Upcoming Event: Oden Institute & College of Natural Sciences
Diana Cai, Research Fellow, Center for Computational Mathematics at Flatiron Institute
3:30 – 5PM
Thursday Jan 29, 2026
Modern scientific discovery is often constrained by noisy and expensive data, and further challenges arise from the need to model complex latent processes. Scientists are increasingly turning to probabilistic models, which offer a principled framework for uncertainty quantification and a vehicle for encoding domain-based intuition. Yet computational challenges frequently stand between modeling and scientific innovation. In particular, posterior inference over latent variables remains a central bottleneck.
Variational inference (VI) methods recast posterior inference as an optimization problem.
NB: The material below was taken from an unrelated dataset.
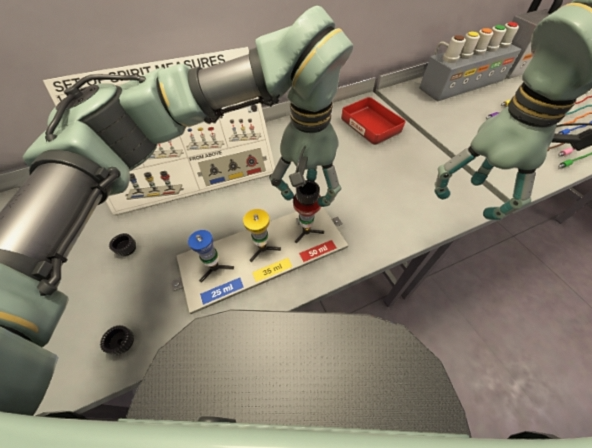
Enabled by advances in automatic differentiation, VI is now broadly accessible to scientists through “black-box” VI (BBVI) methods based on stochastic gradient descent. But BBVI often converges slowly due to noisy gradients and sensitivity to learning parameters, especially for more expressive variational families.
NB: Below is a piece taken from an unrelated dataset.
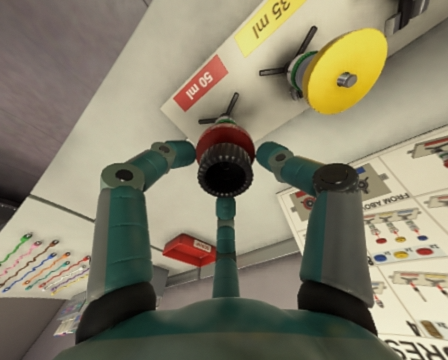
In this talk, I present Batch-and-Match (BaM), a new approach to BBVI based on matching the scores of the variational and target distributions on a batch of samples. BaM avoids stochastic gradient descent, admits closed-form updates for full-covariance Gaussians, and converges with significantly fewer gradient evaluations than standard BBVI. I then discuss extensions to high dimensions and richer variational families. Using materials design as a motivating application, I show how variational inference, combined with physics knowledge, accelerates the prediction of stable materials. I conclude by outlining a broader vision for probabilistic machine learning and its role in modern scientific discovery.
Diana Cai is a research fellow in the Center for Computational Mathematics at the Flatiron Institute. Her research spans the areas of machine learning and statistics, and focuses on developing probabilistic tools motivated by applications in the natural sciences. Previously, Diana obtained a Ph.D. in computer science at Princeton University, where she was advised by Ryan Adams and Barbara Engelhardt. Her work has been recognized by a Google Ph.D. Fellowship in Machine Learning, Rising Stars in EECS, a Rising Stars in Machine Learning Award from the University of Maryland, a School of Engineering and Applied Science Award for Excellence from Princeton University, and spotlight paper awards at the NeurIPS and ICML conferences.